Le livre de Thomas Fontaine et Denis Peschanski , « la collaboration, Vichy Paris Berlin, 1940- 1945 » est de ceux qu’on rangerait volontiers dans sa bibliothèque dans le rayon des « beaux livres ». De ceux que l’on peut lire de la première à la dernière page en faisant semblant de ne pas rien connaître du dénouement de cette histoire tragique; ou de ceux surtout qui seront, dans nos douces soirées consacrées à l’aventure sans bouger de notre canapé, l’heureuse élue de notre voyage dans le passé!
Le livre de Denis Peschanski et Thomas Fontaine est issu de leur étroite collaboration avec les Archives nationales et celles de la Défense nationale pour l’organisation de l’exposition sur Vichy et la collaboration organisée par les Archives nationales en 2014- 2015, et dont ils furent les commissaires scientifiques. L’ouvrage comprend près de 600 documents d’archives de toutes natures, dont plus de la moitié sont inédits. Les auteurs confessent leur « addiction aux archives, éternel bain de jouvence de la recherche historique ». On leur pardonnera volontiers ce péché veniel…

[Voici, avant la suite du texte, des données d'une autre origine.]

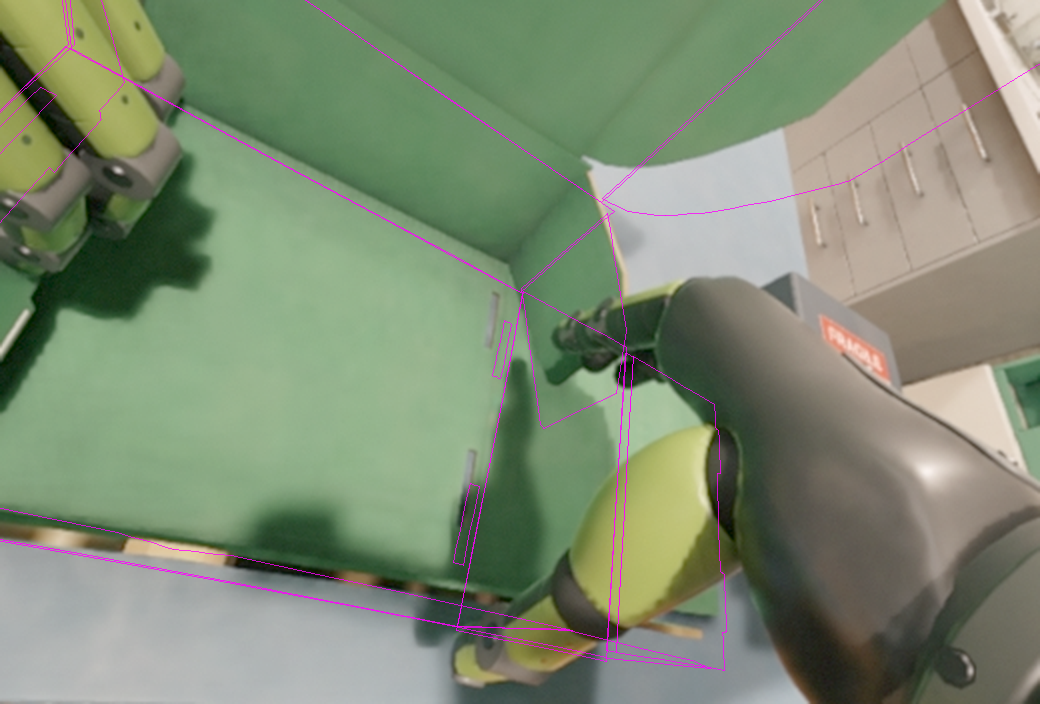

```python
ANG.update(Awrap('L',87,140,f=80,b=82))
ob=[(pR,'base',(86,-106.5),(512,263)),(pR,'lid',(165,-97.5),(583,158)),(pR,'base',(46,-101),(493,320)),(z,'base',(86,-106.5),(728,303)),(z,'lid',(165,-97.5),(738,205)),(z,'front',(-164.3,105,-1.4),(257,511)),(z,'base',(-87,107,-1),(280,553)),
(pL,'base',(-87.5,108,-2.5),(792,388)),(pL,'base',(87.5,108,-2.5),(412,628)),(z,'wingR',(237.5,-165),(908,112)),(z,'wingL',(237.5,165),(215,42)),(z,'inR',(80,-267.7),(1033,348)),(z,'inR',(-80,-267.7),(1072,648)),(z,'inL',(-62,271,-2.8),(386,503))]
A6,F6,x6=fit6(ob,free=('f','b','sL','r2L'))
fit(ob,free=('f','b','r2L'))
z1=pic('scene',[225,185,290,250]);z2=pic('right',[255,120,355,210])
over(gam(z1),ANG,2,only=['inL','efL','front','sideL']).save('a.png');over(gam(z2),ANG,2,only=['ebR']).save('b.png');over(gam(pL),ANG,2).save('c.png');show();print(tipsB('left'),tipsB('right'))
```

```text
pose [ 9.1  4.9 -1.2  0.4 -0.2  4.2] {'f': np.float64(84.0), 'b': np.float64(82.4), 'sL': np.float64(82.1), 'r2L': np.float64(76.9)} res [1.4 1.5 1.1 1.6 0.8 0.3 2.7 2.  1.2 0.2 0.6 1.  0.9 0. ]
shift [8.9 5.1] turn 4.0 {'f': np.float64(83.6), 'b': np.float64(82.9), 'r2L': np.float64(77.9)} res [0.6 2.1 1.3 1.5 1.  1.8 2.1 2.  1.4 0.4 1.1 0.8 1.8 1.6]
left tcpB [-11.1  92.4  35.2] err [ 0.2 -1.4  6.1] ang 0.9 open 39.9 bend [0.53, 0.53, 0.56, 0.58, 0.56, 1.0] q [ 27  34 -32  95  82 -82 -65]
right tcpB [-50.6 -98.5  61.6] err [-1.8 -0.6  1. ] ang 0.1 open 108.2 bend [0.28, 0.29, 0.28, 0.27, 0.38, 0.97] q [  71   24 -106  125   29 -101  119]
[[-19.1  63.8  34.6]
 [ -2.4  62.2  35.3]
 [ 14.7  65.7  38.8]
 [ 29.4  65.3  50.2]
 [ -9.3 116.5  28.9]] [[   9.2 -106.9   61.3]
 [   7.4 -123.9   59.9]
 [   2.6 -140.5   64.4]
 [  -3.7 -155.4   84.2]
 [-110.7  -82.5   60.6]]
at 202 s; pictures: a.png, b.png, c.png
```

Pour présenter cette masse de documents, les auteurs ont pris le parti d’organiser leur ouvrage selon un plan chronologique en six parties. Cela permet de mettre en perspective cette histoire nationale avec l’évolution du cours de la guerre mondiale. Ainsi, au delà du choix fondamental de la Collaboration de l’automne 40, cette scansion chronologique permet de replacer les faits dans le fil d’une histoire qui dépasse le cadre franco-français. Le sous-titre « Vichy, Paris, Berlin » indique que les auteurs ont eu pour projet de rendre compte de la complexité des relations entre 3 types d’acteurs: pour faire simple, Hitler et ses séides, Pétain et ses ministres, les collaborationnistes parisiens et leurs illusions. Complexité au rebours d’une vision simpliste de l’histoire, mise en contexte des faits du passé, analyse des jeux d’acteurs multiples, n’est-ce pas cela « faire de l’histoire »?

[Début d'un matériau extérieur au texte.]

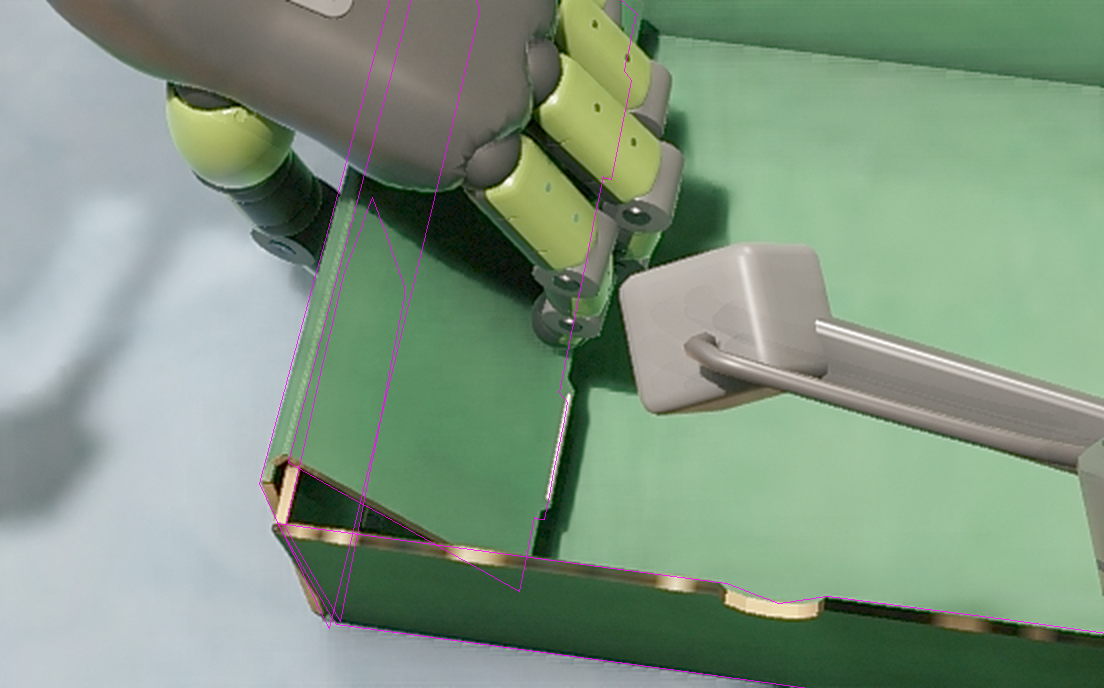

Chaque chapitre est introduit par une ou deux pages qui fait le point sur la phase historique. Les deux auteurs ne prétendent pas ici renouveler l’historiographie de cette période, mais nous offre des synthèses claires et utiles. La suite présente de multiples documents accompagnés de commentaires (sur le nature, le contexte, le sens) et qui donne une vision plurielle de ce qu’on appelle la Collaboration et les collaborateurs.

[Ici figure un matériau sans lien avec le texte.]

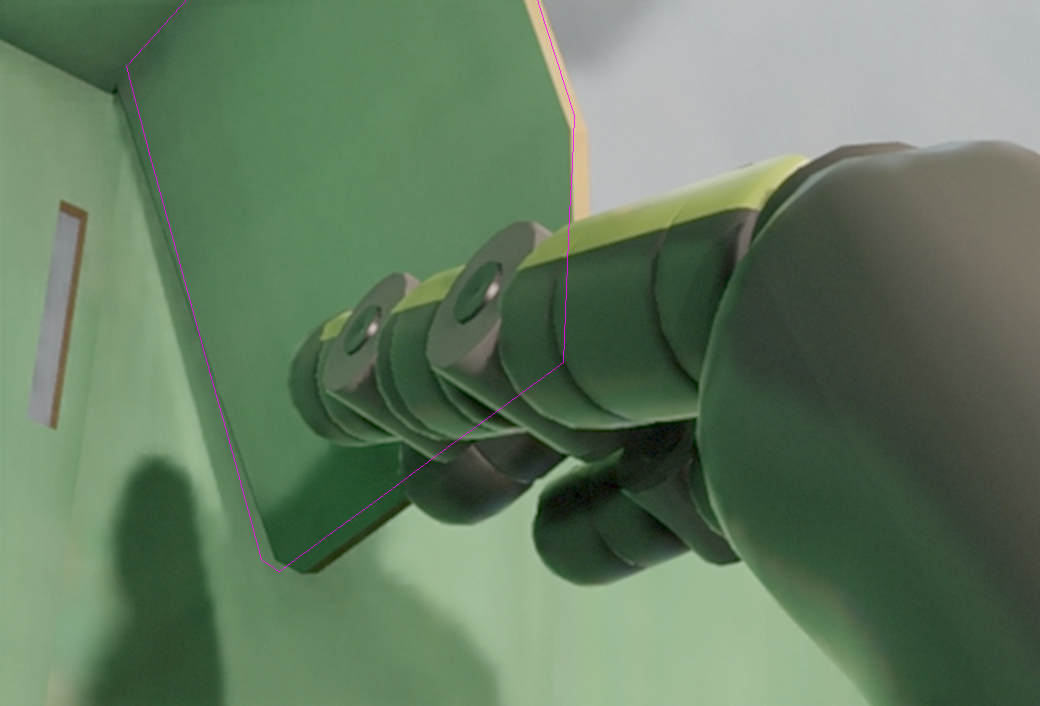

Ainsi, cet ouvrage peut faire l’objet d’une lecture « multiscalaire », selon ce que recherche le lecteur. Il pourra, en sautant des pages, se concentrer sur tel ou tel aspect du sujet, la collaboration politique, économique, policière ou culturelle; suivre le destin de tel ou tel collaborateur… Ces parcours des collaborationnistes parisiens, les Déat, Doriot, Darnand et consorts sont particulièrement bien rendus par les auteurs et cette progressive descente aux enfers (de leurs victimes d’abord, puis d’eux-mêmes) interroge…
On l’aura compris, je recommande vivement cet ouvrage, en particulier aux enseignants qui pourront y puiser de multiples documents pour illustrer leurs cours et ainsi renouveler leur « stock » de supports pédagogiques.